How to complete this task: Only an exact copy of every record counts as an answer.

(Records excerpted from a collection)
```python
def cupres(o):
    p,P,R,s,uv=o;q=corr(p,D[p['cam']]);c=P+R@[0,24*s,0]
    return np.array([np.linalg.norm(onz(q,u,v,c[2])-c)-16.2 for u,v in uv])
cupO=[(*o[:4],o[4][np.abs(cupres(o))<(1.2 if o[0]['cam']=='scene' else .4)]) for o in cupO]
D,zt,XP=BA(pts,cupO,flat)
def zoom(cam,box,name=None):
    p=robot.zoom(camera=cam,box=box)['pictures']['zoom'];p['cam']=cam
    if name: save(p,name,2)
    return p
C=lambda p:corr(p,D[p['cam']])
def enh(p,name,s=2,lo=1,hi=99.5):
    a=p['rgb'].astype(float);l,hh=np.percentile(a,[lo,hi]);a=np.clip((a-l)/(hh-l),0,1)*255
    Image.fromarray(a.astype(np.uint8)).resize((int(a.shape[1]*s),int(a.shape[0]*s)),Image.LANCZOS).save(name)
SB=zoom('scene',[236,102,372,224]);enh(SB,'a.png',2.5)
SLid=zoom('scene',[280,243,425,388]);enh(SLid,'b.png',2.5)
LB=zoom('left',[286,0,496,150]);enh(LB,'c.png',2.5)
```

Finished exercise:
```python
def cupres(o):
    p,P,R,s,uv=o;q=corr(p,D[p['cam']]);c=P+R@[0,24*s,0]
    return np.array([np.linalg.norm(onz(q,u,v,c[2])-c)-16.2 for u,v in uv])
cupO=[(*o[:4],o[4][np.abs(cupres(o))<(1.2 if o[0]['cam']=='scene' else .4)]) for o in cupO]
D,zt,XP=BA(pts,cupO,flat)
def zoom(cam,box,name=None):
    p=robot.zoom(camera=cam,box=box)['pictures']['zoom'];p['cam']=cam
    if name: save(p,name,2)
    return p
C=lambda p:corr(p,D[p['cam']])
def enh(p,name,s=2,lo=1,hi=99.5):
    a=p['rgb'].astype(float);l,hh=np.percentile(a,[lo,hi]);a=np.clip((a-l)/(hh-l),0,1)*255
    Image.fromarray(a.astype(np.uint8)).resize((int(a.shape[1]*s),int(a.shape[0]*s)),Image.LANCZOS).save(name)
SB=zoom('scene',[236,102,372,224]);enh(SB,'a.png',2.5)
SLid=zoom('scene',[280,243,425,388]);enh(SLid,'b.png',2.5)
LB=zoom('left',[286,0,496,150]);enh(LB,'c.png',2.5)
```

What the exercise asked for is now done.